Rejets de CO2 : l'Afrique, l'Océanie et l'Amérique latine rejettent beaucoup mois de CO2 que les pays du Nord

"En une année, au Japon, les scientifiques ont observé des déplacements de coraux de 14 km par an, en raison du réchauffement des eaux", précise Jean-Pierre Gattuso. Et selon l’IDDRI, "les ptéropodes des hautes latitudes (escargots dont se nourrissent saumons et autres poissons) et le krill, les bivalves des moyennes latitudes (moules et huîtres)" subissent déjà les impacts du changement climatique.
 
Jean-Pierre Gattuso, directeur de recherche au CNRS

Pour Jean-Pierre Gattuso, "les négociations à la COP21 vont dans le bon sens. Nous sommes autour d’une limitation à 3 degrés de réchauffement d’ici à la fin du siècle, il faut atteindre les  2° Celcius, souligne le scientifique, car même avec ce scénario optimiste de 2° Celcius, il reste encore des menaces sur la survie des coraux".
 
Sue Wells, la présidente de la société d’étude des récifs coralliens ajoute : "Dans la Caraïbe, 30 % des récifs sont dégradés, malgré tout, ils ont toujours une possibilité de récupération". La scientifique cite des cas de bonne gestion des récifs à Bonaire dans la Caraïbe, à Palau dans le Pacifique et en Tanzanie, dans l’océan indien.  "La restauration par bouturage ne fonctionne pas très bien, ajoute Sue Wells, il faut faire très attention à ce type de pratique".

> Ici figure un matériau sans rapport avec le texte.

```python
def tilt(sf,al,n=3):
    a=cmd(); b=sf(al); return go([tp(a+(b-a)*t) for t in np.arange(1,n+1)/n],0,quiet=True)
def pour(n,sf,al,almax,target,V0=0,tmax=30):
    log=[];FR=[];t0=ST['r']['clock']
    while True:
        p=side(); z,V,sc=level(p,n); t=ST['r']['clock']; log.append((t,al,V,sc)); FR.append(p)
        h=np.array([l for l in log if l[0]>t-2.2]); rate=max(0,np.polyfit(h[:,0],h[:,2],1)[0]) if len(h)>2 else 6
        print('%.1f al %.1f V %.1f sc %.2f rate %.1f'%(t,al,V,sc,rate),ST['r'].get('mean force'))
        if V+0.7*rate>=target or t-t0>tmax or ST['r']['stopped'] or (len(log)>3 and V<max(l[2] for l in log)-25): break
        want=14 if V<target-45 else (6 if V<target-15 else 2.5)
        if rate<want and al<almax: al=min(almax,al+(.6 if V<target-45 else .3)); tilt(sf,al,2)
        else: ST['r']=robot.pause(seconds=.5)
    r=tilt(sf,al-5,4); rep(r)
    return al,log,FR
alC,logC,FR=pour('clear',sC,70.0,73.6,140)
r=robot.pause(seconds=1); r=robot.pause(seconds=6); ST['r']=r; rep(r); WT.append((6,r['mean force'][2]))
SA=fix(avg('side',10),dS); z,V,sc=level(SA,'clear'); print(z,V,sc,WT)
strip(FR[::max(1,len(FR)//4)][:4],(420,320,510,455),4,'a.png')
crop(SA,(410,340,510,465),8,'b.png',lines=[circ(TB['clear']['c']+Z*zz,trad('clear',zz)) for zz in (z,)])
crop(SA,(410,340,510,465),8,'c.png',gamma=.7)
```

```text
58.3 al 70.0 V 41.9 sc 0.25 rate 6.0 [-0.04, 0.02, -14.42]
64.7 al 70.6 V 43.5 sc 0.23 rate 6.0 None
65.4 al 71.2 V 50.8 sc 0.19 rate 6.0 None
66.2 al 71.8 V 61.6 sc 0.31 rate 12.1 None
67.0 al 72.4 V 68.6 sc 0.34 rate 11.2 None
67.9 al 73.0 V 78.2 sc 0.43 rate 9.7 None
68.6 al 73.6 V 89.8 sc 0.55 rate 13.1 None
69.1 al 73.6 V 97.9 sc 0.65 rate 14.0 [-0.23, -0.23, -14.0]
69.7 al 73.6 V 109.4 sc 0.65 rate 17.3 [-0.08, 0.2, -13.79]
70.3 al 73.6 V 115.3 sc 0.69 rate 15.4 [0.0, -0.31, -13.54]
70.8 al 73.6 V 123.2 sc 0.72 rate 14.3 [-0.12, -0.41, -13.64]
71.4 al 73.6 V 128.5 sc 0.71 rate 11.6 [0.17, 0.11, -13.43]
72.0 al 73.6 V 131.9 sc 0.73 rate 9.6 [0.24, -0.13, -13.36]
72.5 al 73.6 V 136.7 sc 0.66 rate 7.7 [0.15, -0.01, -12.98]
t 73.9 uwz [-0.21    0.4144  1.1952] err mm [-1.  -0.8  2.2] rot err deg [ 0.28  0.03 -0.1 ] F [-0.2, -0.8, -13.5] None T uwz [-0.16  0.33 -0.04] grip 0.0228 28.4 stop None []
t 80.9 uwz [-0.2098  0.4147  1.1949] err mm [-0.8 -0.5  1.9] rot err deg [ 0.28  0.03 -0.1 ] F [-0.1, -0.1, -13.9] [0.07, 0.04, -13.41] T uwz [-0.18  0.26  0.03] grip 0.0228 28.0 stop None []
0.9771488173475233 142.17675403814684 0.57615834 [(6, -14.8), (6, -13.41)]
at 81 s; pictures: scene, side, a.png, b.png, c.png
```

Bouturage de coraux en laboratoire
 
Bernard Salvat, le grand spécialiste des coraux n’est guère optimiste, mais il se refuse à tout mettre sur le dos du réchauffement climatique. "La dégradation des récifs coralliens est principalement due aux hommes, à la démographie galopante et au tourisme de masse, comme on a pu l’observer dès les années 70 en Asie du Sud-Est. Les conséquences à venir du changement climatique sont encore devant nous". Le professeur précise qu’on ne sait pas encore si ce nouvel El Nino fort, en court actuellement, s’inscrit dans le contexte du changement climatique. En 1998, El Nino avait provoqué une période de blanchissement massif des coraux à La Réunion, à Mayotte et en Polynésie.

Paquebot à Fort-de-France
 
Au niveau international, l’ICRI (International coral reef initiative) qui compte dans ses rangs l’Ifrecor veille à la bonne santé des récifs. "Cette organisation a été créée en 1992, précise Bernard Salvat, sous l’impulsion d’Al Gore, ex-vice-Président américain, qui était passionné des récifs. Il rassemble une centaine de pays et le secrétariat tourne tous les deux ans. La France a dirigé par deux fois l’ICRI en 1999 et en 2010". Elle s’apprête à en reprendre le secrétariat en 2016, après le Japon.